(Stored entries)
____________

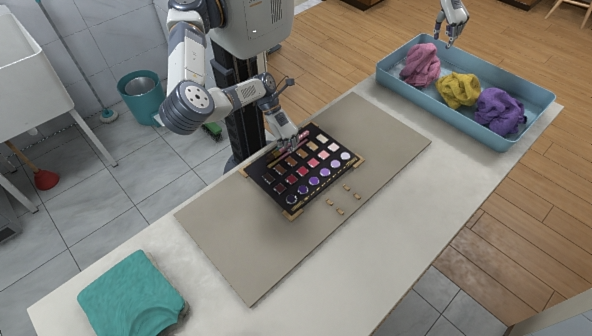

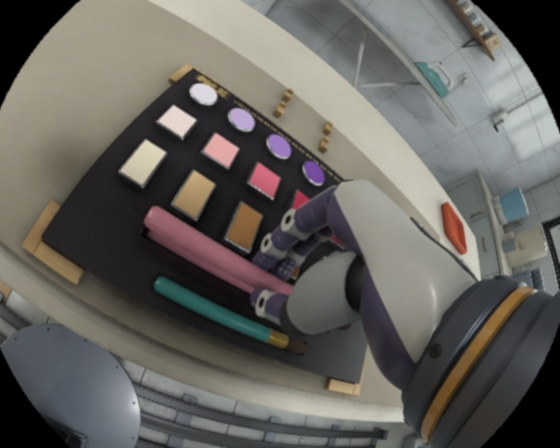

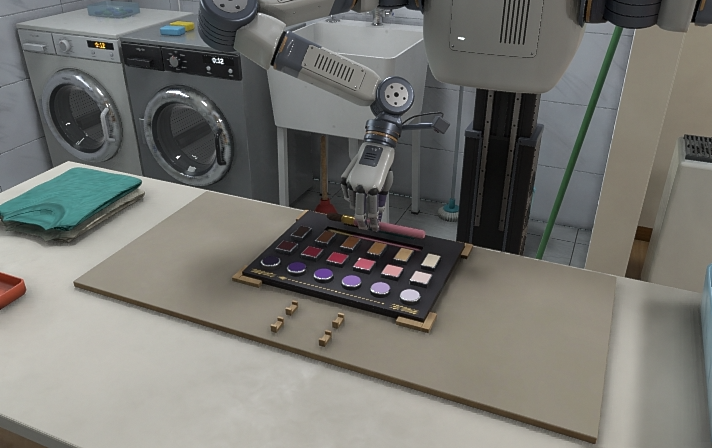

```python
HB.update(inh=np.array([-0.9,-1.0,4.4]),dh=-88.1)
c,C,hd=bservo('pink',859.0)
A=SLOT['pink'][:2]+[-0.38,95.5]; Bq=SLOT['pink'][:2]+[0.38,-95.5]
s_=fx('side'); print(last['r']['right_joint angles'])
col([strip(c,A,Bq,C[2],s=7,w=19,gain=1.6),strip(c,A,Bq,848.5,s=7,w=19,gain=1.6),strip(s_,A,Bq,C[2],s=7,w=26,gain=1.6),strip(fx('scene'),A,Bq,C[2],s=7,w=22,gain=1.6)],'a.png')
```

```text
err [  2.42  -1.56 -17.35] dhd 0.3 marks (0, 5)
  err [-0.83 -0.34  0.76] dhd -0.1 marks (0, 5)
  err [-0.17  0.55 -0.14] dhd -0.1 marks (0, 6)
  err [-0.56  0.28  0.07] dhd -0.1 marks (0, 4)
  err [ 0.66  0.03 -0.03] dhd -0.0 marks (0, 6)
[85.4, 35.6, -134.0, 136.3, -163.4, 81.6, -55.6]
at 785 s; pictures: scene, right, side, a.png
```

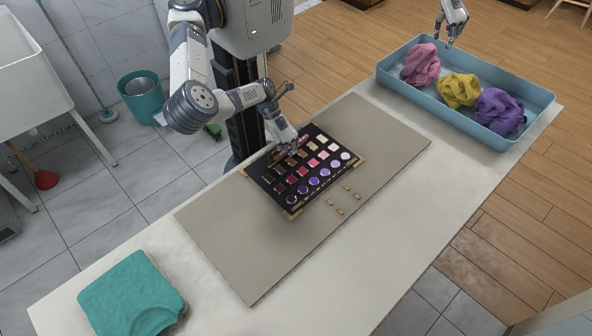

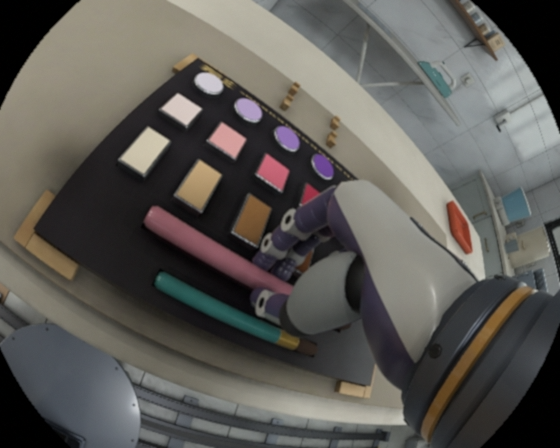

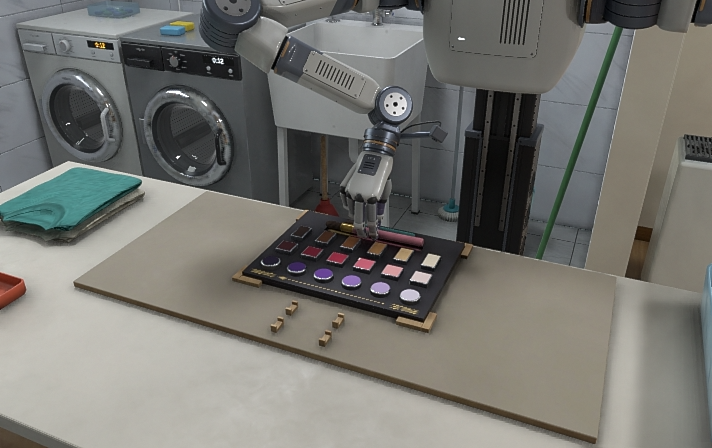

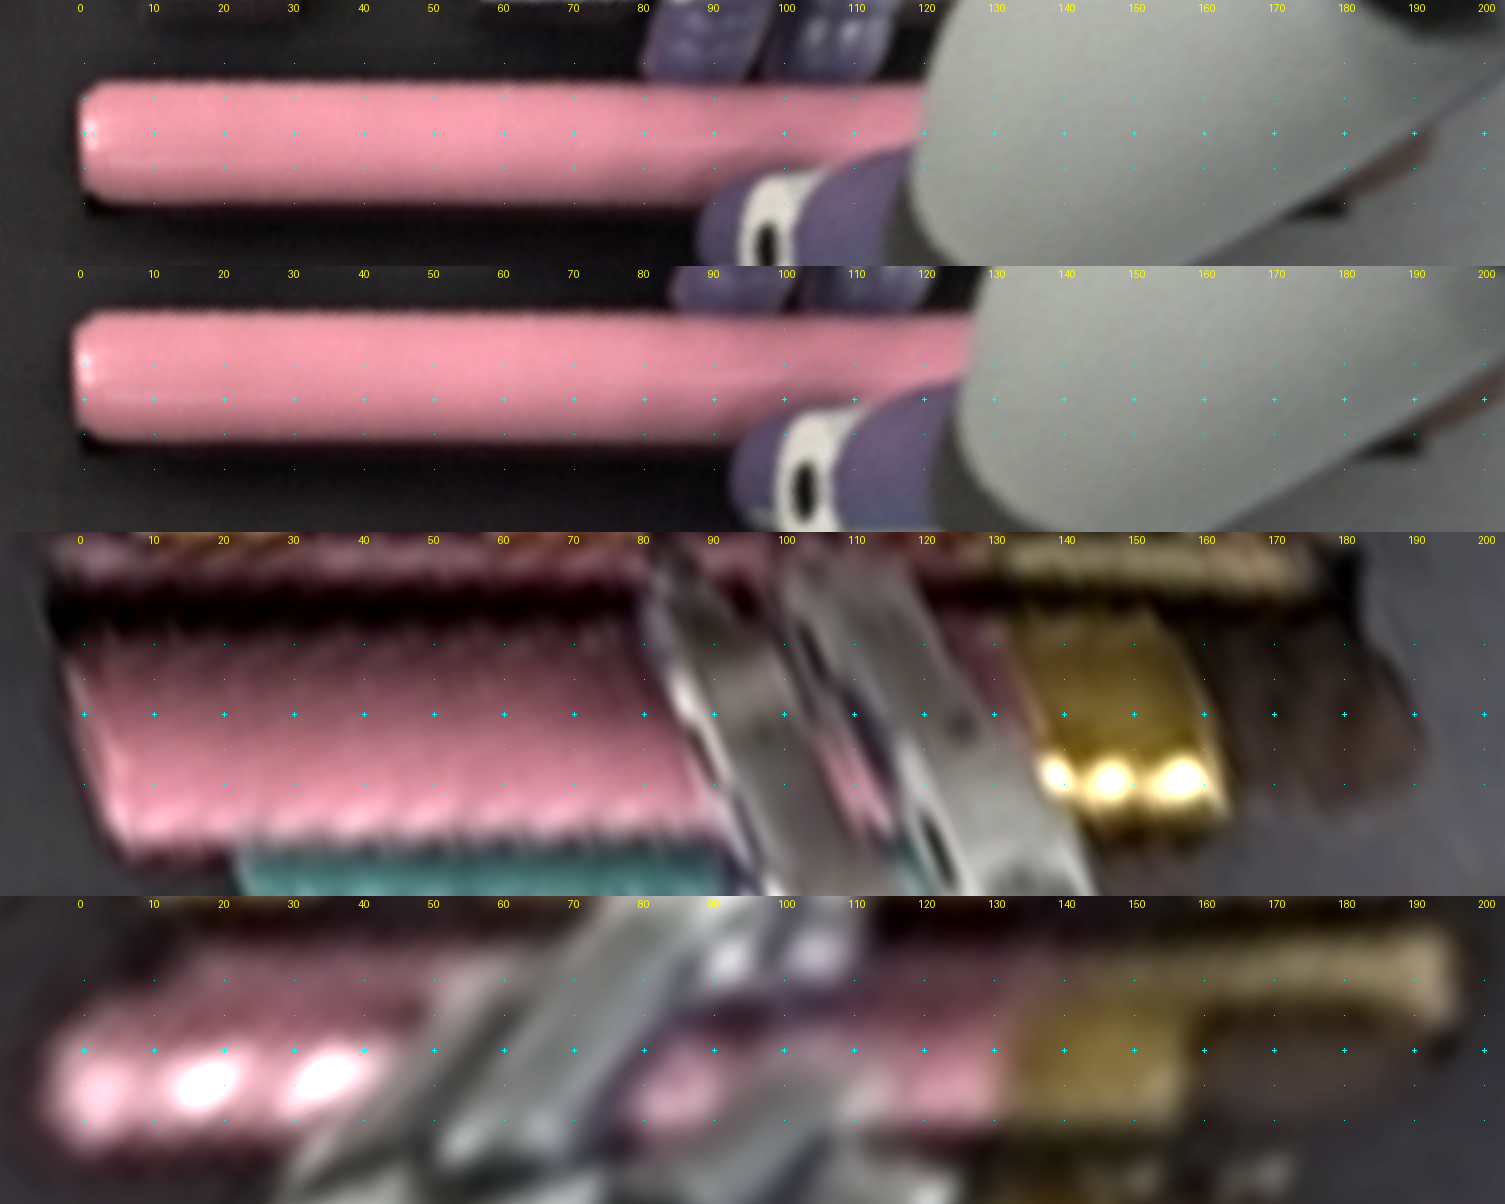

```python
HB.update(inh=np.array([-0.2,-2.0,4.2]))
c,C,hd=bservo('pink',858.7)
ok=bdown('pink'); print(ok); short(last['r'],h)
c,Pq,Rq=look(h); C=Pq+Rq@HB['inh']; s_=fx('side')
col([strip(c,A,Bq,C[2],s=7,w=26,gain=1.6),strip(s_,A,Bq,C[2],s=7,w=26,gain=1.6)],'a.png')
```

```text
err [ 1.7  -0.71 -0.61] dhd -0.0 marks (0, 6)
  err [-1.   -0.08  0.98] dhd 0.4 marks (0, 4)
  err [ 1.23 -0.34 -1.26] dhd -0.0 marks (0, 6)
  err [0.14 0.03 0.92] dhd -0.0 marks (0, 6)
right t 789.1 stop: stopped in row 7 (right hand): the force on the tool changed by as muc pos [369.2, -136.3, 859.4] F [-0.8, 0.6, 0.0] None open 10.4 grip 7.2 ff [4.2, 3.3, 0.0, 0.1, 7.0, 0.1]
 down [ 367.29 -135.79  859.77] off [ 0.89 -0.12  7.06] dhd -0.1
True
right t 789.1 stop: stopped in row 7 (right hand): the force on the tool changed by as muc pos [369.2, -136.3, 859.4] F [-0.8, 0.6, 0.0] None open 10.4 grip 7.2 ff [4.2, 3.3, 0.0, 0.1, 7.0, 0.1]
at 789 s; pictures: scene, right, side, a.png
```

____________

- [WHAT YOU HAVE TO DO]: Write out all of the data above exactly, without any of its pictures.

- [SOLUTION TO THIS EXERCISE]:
```python
HB.update(inh=np.array([-0.9,-1.0,4.4]),dh=-88.1)
c,C,hd=bservo('pink',859.0)
A=SLOT['pink'][:2]+[-0.38,95.5]; Bq=SLOT['pink'][:2]+[0.38,-95.5]
s_=fx('side'); print(last['r']['right_joint angles'])
col([strip(c,A,Bq,C[2],s=7,w=19,gain=1.6),strip(c,A,Bq,848.5,s=7,w=19,gain=1.6),strip(s_,A,Bq,C[2],s=7,w=26,gain=1.6),strip(fx('scene'),A,Bq,C[2],s=7,w=22,gain=1.6)],'a.png')
```

```text
err [  2.42  -1.56 -17.35] dhd 0.3 marks (0, 5)
  err [-0.83 -0.34  0.76] dhd -0.1 marks (0, 5)
  err [-0.17  0.55 -0.14] dhd -0.1 marks (0, 6)
  err [-0.56  0.28  0.07] dhd -0.1 marks (0, 4)
  err [ 0.66  0.03 -0.03] dhd -0.0 marks (0, 6)
[85.4, 35.6, -134.0, 136.3, -163.4, 81.6, -55.6]
at 785 s; pictures: scene, right, side, a.png
```





```python
HB.update(inh=np.array([-0.2,-2.0,4.2]))
c,C,hd=bservo('pink',858.7)
ok=bdown('pink'); print(ok); short(last['r'],h)
c,Pq,Rq=look(h); C=Pq+Rq@HB['inh']; s_=fx('side')
col([strip(c,A,Bq,C[2],s=7,w=26,gain=1.6),strip(s_,A,Bq,C[2],s=7,w=26,gain=1.6)],'a.png')
```

```text
err [ 1.7  -0.71 -0.61] dhd -0.0 marks (0, 6)
  err [-1.   -0.08  0.98] dhd 0.4 marks (0, 4)
  err [ 1.23 -0.34 -1.26] dhd -0.0 marks (0, 6)
  err [0.14 0.03 0.92] dhd -0.0 marks (0, 6)
right t 789.1 stop: stopped in row 7 (right hand): the force on the tool changed by as muc pos [369.2, -136.3, 859.4] F [-0.8, 0.6, 0.0] None open 10.4 grip 7.2 ff [4.2, 3.3, 0.0, 0.1, 7.0, 0.1]
 down [ 367.29 -135.79  859.77] off [ 0.89 -0.12  7.06] dhd -0.1
True
right t 789.1 stop: stopped in row 7 (right hand): the force on the tool changed by as muc pos [369.2, -136.3, 859.4] F [-0.8, 0.6, 0.0] None open 10.4 grip 7.2 ff [4.2, 3.3, 0.0, 0.1, 7.0, 0.1]
at 789 s; pictures: scene, right, side, a.png
```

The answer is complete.